Alum email addresses are now considered as very hot commodities by your university/college alum association and advancement office.
Email is a cost-effective, efficient and easy way to develop and nurture mutually beneficial relationships with alums.
So, how do you get these email addresses?
There are 2 different options to harvest these valuable addresses:
- you can ask your graduating seniors to give you their personal email addresses before they kiss their alma mater good bye;
- you can offer your graduates to keep their edu email addresses forever and ever.
In a recent post “Cutting off your graduates email addresses!” on the vendor blog Wired Communities, Don Philabaum makes the case for the email-address-for-life option:
“It’s no surprise that while students are on campus they get attached to their email addresses. While students have alternate Yahoo, Hotmail and other addresses they use during their college years, many campuses create a system that requires them to use their campus email address to participate in tools that provide class lectures online, networking opportunities to study with fellow classmates etc.

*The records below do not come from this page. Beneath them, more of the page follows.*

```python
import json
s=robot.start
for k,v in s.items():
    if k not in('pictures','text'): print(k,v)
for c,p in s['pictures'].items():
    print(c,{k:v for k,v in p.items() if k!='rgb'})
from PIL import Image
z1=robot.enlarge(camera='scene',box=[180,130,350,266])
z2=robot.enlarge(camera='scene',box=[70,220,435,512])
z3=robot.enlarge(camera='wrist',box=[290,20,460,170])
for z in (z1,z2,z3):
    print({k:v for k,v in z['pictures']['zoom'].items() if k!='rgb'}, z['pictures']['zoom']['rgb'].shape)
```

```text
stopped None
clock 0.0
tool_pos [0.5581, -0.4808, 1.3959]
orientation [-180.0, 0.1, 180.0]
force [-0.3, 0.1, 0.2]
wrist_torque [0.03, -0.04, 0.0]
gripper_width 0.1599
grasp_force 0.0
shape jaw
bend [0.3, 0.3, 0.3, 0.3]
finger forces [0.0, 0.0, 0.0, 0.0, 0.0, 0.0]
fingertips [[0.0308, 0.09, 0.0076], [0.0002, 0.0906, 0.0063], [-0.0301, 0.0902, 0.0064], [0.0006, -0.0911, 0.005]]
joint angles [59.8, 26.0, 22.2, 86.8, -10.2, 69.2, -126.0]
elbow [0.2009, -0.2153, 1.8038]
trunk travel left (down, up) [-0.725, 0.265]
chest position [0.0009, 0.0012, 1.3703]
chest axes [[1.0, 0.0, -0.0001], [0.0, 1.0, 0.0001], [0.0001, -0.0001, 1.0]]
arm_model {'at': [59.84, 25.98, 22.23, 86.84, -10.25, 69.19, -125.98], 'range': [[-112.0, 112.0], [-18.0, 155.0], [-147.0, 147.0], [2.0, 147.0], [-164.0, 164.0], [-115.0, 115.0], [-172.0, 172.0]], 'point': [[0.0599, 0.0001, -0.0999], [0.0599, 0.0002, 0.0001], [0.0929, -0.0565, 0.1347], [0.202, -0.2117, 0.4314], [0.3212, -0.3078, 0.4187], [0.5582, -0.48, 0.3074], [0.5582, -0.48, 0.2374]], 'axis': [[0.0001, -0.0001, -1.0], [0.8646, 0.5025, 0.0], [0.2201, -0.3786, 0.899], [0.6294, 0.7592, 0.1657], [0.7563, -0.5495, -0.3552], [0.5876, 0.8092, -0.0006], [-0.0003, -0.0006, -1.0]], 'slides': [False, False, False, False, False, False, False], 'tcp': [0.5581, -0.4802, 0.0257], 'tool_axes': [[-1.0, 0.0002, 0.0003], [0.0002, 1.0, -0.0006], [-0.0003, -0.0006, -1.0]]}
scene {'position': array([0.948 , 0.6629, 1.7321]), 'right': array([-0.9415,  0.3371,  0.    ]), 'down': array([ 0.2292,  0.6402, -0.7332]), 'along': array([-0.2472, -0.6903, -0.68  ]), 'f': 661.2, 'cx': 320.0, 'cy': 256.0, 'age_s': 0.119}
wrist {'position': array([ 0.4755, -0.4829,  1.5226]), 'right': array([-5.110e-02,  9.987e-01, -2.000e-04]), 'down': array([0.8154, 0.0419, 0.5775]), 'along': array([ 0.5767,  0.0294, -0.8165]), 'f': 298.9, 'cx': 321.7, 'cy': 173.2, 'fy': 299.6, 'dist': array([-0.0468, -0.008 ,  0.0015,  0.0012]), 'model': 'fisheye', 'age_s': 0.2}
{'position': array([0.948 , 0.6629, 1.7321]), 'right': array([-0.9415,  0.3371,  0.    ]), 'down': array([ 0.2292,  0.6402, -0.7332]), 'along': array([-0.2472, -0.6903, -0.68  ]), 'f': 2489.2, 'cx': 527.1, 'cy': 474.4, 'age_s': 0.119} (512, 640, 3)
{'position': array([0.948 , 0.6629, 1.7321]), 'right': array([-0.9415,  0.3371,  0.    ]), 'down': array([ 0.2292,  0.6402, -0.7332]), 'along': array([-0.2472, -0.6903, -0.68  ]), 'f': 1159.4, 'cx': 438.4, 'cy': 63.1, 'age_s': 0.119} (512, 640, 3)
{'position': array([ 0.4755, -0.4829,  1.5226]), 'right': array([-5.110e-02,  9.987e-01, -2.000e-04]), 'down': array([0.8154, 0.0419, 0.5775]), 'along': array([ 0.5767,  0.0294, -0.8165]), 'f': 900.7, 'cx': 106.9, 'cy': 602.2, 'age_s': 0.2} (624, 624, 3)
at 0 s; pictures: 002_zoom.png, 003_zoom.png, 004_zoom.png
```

So if colleges are forcing students to use the assigned email address while they are on campus, why do they so blithely cut their email address off when they leave?”
Good point.
It definitely makes sense for students who didn’t use email a lot before going to college.
While most of younger graduates/students haven’t fully adopted their edu email addresses and kept using the email accounts they grew up with, will they be interested in the opportunity to keep their underused edu email addresses?
The question is really about the value of university/college email addresses for alums – not for alum associations or advancement offices.
My school’s policy is to give you at least a year to wean yourself off your email address. When you deal with 5000 new students a year, it doesn’t take long before they run out of John Smith-like email addresses to assign. So, addresses are recycled to minimize the number of people who are given j99smith@ addresses (or in extreme cases, jas123@). As always, when the choice is share or force everyone but the lucky first-comers to do without, good email names are shared across the years.
For the past four years our alumni association has allowed current students and alumni to sign up for an email alias that links them to our institution. The student or alumni can use it on resumes to show their affiliation with the university, but, because it is an alias, the student must forward all incoming email to an actual email account. One less inbox to check.
Students like using their university email to give their business cards some heft, but they rarely check that account.
What will happen to all of the perpetual email addresses if institutions move to a online networking platform to stay in contact with students?